Kalaza again pondered, his beady eyes twinkling incessantly.
“Do you ever employ detectives now?” he asked.
“Oh, yes,” said Jim lightly, “we do so now and then. But he that is hired must prove that duty has been done before he gets paid.”
“How so?”
“By making some one guilty, and causing him to be sentenced by the magistrate. When he has done this, the detective gets fifteen shillings. Well, I must go to the camp. Have a drink?”
‘Ntsoba came lazily in at Jim’s call, and handed him a tot. This Jim took into his mouth. He rolled it round his gums, he wagged his tongue in it. He let it flow far back into his throat, and then brought it forward again. Kalaza came and stood before him, and opened his mouth wide. Into this, Jim deliberately, and with an aim so sure that not a drop was lost, squirted about half the tot. Kalaza thereupon wagged his tongue, rolled the liquor round ins gums, and then swallowed it slowly.
At the door of the canteen they parted.
“Good-bye, son of my father,” said Kalaza.
“Yes, my friend,” replied Jim, and walked away slowly towards the police camp.

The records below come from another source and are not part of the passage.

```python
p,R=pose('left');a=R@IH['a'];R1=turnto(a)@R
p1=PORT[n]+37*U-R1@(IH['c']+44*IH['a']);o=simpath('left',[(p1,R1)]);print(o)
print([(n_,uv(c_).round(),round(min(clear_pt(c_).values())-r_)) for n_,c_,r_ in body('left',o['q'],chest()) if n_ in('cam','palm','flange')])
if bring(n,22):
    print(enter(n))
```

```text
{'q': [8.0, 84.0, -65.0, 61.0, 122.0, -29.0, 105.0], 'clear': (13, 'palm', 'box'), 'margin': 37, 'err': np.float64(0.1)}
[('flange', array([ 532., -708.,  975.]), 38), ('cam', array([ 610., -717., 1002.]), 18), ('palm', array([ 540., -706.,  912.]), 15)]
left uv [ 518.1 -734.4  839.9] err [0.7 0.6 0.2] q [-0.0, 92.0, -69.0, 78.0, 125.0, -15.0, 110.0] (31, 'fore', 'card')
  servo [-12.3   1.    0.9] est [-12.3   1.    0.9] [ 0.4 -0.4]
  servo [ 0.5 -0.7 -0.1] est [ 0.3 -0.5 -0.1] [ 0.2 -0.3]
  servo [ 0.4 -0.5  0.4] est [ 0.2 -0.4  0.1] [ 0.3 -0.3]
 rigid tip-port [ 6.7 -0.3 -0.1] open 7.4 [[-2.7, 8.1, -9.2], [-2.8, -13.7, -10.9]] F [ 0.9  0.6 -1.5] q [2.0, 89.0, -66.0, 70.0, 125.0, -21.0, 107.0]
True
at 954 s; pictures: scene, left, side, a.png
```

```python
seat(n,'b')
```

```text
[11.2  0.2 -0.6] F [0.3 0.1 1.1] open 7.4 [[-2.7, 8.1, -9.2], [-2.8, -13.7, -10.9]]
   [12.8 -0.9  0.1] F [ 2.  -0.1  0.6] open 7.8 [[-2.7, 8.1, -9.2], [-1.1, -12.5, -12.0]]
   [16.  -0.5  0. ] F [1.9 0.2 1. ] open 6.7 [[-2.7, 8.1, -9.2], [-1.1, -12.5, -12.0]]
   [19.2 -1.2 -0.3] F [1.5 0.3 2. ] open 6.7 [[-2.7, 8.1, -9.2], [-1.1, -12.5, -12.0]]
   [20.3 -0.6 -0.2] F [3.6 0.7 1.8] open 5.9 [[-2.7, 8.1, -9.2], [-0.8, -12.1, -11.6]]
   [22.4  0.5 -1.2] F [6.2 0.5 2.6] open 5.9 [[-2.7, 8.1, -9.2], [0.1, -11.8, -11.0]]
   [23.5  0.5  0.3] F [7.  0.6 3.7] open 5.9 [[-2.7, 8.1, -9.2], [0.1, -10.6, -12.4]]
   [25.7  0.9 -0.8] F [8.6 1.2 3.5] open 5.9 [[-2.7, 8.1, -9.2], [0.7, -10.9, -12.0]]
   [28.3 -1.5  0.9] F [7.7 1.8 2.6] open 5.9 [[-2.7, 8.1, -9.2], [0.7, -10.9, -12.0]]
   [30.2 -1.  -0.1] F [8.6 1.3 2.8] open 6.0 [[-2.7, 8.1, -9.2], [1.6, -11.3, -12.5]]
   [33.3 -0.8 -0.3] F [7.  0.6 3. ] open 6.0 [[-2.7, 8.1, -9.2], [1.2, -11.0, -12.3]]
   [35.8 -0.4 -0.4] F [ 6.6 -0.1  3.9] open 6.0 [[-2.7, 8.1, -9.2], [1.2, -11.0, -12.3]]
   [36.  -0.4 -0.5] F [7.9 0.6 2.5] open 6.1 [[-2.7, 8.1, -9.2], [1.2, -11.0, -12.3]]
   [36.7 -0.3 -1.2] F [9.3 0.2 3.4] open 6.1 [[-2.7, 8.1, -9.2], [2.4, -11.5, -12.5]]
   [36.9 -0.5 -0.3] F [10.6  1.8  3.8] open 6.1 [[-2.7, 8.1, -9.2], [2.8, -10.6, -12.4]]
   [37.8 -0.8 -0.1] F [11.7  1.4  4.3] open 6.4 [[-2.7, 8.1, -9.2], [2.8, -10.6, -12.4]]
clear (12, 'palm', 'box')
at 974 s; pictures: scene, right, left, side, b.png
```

Kalaza shouldered his stick and went off quickly in the direction of the native location.
II.
Maliwe drove home his flock at sunset, and penned them safely in the kraal, which was constructed of heavy thorn bushes. The old kapater goat, which acted as bellwether of the flock, strode proudly into the enclosure, well ahead of the others, and took his station on a rock which rose up in the middle. On this he lay down, chewing his cud and surveying the sheep which lay thickly around him. Maliwe then closed the gate, tied it securely with a reim, and pulled several large bushes against it. He then walked on to his little hut, situated only a few yards distant. He had carried in from the veldt a small number of dry sticks, and he now placed a few of the smallest of these in a little heap on the raised stone which served as fireplace. He then drew out his tinder-box from the leather bag which he always carried. This bag was simply the skin of a kid, the head of which had been cut off, and the body drawn out through the aperture at the neck thus made. He struck a spark with his flint, and when the tinder glowed, he shook out a little of it on to some dry grass, which soon blazed up, and which he then placed under the twigs. In a few minutes he had a cheerful fire, and then he untied his little three-legged pot from where it hung from one of the wattles of the roof. This pot was half full of mealies already cooked, and which he simply meant to warm for his supper. The remainder of his week’s ration of meat (the skinny ribs of a goat that had died of debility down near his master’s homestead) was also hanging from the roof, but with a sigh he determined to reserve that delicacy for the morrow, remembering that two days would elapse before a fresh supply was due. His dog, Sibi–a starved looking mongrel greyhound–lay at his feet and gazed up with expectant eyes, waiting for the handful of tough mealies which would be flung to him when his master had finished supper.